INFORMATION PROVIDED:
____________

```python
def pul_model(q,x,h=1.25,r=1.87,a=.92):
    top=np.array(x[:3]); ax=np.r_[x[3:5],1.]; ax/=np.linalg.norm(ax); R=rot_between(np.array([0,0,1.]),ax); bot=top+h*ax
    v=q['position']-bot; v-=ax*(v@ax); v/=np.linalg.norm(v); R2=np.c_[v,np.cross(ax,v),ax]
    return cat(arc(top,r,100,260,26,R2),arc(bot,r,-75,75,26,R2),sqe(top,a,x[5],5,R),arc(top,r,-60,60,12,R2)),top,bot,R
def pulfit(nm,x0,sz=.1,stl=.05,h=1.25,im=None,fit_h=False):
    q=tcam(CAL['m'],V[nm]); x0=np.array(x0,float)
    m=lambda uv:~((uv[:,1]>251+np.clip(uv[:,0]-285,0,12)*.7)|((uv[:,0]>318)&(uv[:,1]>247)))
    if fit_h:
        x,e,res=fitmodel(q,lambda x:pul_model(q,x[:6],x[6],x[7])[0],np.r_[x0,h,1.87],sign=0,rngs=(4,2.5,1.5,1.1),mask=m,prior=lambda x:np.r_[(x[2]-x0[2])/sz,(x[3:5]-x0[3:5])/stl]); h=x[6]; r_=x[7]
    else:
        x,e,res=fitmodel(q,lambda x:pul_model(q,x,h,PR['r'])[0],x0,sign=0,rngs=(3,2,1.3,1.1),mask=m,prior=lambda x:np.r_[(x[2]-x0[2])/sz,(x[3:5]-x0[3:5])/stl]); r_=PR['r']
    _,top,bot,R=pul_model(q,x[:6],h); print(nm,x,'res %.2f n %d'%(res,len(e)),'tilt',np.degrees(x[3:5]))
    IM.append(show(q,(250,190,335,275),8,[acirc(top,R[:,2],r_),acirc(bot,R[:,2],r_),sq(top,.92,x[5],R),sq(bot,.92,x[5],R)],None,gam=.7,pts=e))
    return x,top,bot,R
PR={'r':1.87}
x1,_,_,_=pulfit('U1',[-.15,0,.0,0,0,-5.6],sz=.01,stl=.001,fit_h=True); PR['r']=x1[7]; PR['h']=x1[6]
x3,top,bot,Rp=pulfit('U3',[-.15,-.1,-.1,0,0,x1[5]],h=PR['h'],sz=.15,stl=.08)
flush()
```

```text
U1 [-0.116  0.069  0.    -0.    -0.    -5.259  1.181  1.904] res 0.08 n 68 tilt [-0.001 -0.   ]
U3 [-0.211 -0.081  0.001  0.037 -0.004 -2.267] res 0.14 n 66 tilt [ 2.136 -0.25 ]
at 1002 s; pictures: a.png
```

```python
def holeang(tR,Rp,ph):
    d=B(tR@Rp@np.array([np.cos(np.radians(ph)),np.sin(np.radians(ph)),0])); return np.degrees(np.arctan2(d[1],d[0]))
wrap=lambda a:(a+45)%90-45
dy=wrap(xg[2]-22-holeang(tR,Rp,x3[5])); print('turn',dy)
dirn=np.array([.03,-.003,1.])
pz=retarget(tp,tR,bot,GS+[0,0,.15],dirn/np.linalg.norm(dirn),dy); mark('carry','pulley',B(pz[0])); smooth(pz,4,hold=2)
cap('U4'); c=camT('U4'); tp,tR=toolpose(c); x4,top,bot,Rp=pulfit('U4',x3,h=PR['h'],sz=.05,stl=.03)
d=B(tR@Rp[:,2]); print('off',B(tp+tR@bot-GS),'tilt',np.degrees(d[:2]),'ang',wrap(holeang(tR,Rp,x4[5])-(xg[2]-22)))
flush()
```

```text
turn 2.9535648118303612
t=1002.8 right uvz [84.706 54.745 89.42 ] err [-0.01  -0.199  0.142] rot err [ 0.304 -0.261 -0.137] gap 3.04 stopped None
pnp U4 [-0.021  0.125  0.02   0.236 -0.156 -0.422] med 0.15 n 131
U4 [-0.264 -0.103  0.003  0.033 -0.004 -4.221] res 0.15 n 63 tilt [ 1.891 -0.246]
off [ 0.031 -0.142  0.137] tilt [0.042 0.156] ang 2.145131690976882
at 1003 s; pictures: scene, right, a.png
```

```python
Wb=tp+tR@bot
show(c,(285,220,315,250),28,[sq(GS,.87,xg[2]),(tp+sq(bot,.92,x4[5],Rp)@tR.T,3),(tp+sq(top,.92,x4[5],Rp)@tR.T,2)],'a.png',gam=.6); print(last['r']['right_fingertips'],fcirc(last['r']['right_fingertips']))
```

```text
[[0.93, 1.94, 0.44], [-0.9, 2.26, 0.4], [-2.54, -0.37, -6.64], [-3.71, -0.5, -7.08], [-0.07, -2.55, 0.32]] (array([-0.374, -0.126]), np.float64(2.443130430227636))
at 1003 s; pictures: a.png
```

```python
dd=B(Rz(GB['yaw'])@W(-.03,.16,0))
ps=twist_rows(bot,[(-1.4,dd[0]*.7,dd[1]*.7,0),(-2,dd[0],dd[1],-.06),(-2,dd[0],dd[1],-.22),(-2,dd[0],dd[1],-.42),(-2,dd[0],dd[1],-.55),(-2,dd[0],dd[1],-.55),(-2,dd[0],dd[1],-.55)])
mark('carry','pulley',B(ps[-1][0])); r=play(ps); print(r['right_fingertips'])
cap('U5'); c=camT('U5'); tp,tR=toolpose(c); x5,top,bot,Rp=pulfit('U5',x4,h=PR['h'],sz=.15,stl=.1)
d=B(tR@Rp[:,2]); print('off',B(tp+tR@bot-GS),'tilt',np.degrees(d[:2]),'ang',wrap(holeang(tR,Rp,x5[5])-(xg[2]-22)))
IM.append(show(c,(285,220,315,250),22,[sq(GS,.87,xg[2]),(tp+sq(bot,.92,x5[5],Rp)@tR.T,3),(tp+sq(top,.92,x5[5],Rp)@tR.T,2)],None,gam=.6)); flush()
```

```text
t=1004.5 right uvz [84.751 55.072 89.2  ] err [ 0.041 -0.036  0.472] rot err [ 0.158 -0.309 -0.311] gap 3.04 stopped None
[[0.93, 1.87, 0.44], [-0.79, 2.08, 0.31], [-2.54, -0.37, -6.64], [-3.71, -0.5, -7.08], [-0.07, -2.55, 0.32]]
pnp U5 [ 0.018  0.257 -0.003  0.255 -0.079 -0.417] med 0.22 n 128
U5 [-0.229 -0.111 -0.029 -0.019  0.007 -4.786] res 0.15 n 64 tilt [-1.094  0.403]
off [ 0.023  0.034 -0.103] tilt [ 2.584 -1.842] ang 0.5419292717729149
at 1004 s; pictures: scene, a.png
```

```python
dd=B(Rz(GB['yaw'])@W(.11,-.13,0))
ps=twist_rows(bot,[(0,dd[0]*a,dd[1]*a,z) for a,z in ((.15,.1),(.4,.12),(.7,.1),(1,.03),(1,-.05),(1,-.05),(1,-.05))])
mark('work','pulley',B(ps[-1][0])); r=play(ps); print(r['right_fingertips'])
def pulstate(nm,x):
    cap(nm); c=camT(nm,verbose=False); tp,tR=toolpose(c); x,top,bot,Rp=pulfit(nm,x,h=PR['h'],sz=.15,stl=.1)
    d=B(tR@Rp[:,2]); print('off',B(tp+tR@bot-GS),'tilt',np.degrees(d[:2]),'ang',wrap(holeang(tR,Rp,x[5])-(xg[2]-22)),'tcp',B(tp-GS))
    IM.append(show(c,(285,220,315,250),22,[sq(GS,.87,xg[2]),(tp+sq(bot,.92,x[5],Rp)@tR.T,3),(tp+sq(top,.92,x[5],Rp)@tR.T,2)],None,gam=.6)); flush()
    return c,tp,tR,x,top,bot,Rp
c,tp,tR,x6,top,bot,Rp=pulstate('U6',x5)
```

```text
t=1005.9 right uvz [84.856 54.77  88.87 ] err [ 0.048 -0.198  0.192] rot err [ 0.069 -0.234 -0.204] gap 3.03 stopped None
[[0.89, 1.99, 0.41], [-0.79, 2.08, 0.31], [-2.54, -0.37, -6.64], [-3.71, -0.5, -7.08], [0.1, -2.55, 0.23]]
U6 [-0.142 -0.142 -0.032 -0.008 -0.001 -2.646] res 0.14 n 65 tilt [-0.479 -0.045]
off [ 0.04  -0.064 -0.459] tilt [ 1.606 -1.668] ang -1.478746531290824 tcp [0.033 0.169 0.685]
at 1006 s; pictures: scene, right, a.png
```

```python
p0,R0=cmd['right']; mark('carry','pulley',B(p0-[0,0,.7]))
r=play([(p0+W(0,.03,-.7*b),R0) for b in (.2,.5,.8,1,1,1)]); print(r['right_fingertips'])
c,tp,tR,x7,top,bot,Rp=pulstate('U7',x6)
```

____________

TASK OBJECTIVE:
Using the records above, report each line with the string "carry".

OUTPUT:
pz=retarget(tp,tR,bot,GS+[0,0,.15],dirn/np.linalg.norm(dirn),dy); mark('carry','pulley',B(pz[0])); smooth(pz,4,hold=2)
mark('carry','pulley',B(ps[-1][0])); r=play(ps); print(r['right_fingertips'])
p0,R0=cmd['right']; mark('carry','pulley',B(p0-[0,0,.7]))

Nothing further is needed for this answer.